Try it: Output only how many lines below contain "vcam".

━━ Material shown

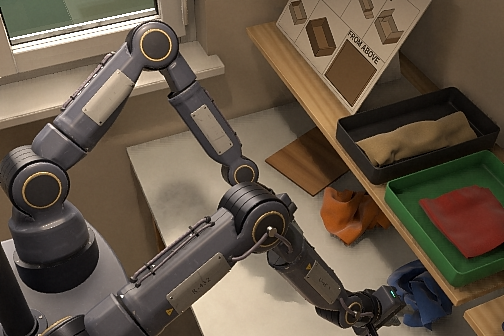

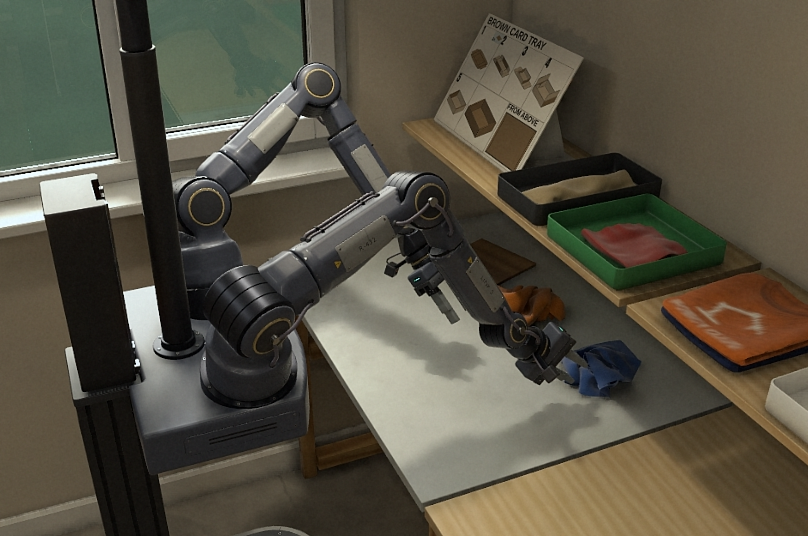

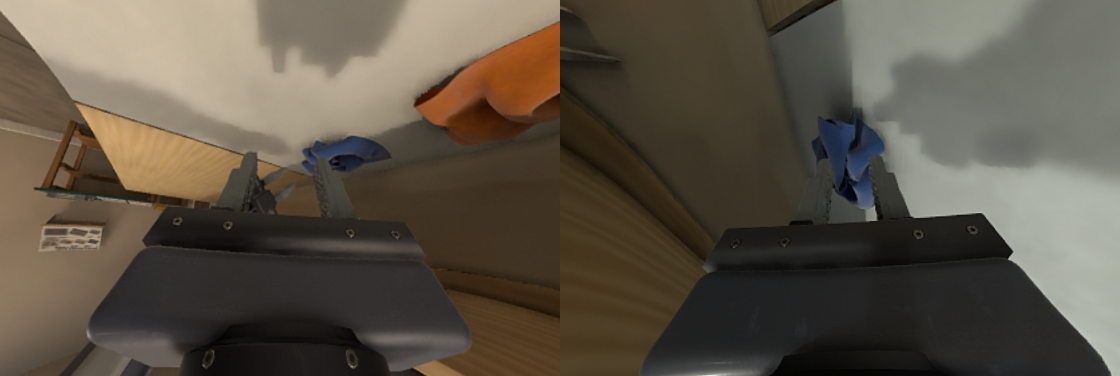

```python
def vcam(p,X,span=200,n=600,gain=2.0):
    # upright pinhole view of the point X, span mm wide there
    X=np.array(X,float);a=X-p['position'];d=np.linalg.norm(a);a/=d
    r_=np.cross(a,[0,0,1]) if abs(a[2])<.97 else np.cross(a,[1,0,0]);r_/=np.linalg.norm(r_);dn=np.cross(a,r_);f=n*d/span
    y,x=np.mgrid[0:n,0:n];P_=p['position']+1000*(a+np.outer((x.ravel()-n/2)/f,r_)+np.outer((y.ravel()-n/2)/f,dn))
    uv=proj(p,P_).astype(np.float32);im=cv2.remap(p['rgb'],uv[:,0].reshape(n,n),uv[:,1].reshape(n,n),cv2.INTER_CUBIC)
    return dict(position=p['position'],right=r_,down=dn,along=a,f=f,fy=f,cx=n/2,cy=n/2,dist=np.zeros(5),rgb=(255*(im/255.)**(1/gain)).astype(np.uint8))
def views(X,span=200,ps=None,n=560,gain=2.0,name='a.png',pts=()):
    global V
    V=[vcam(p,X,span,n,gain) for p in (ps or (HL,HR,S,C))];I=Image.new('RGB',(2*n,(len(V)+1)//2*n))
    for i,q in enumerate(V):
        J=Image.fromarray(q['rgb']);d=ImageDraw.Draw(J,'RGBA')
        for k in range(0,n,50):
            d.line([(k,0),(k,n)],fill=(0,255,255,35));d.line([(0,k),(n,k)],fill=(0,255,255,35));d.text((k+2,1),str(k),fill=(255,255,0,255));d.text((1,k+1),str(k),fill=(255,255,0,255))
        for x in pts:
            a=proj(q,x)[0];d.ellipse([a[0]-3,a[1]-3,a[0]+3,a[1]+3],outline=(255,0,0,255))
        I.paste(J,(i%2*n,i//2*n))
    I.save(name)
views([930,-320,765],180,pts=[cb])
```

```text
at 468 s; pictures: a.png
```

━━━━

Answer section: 2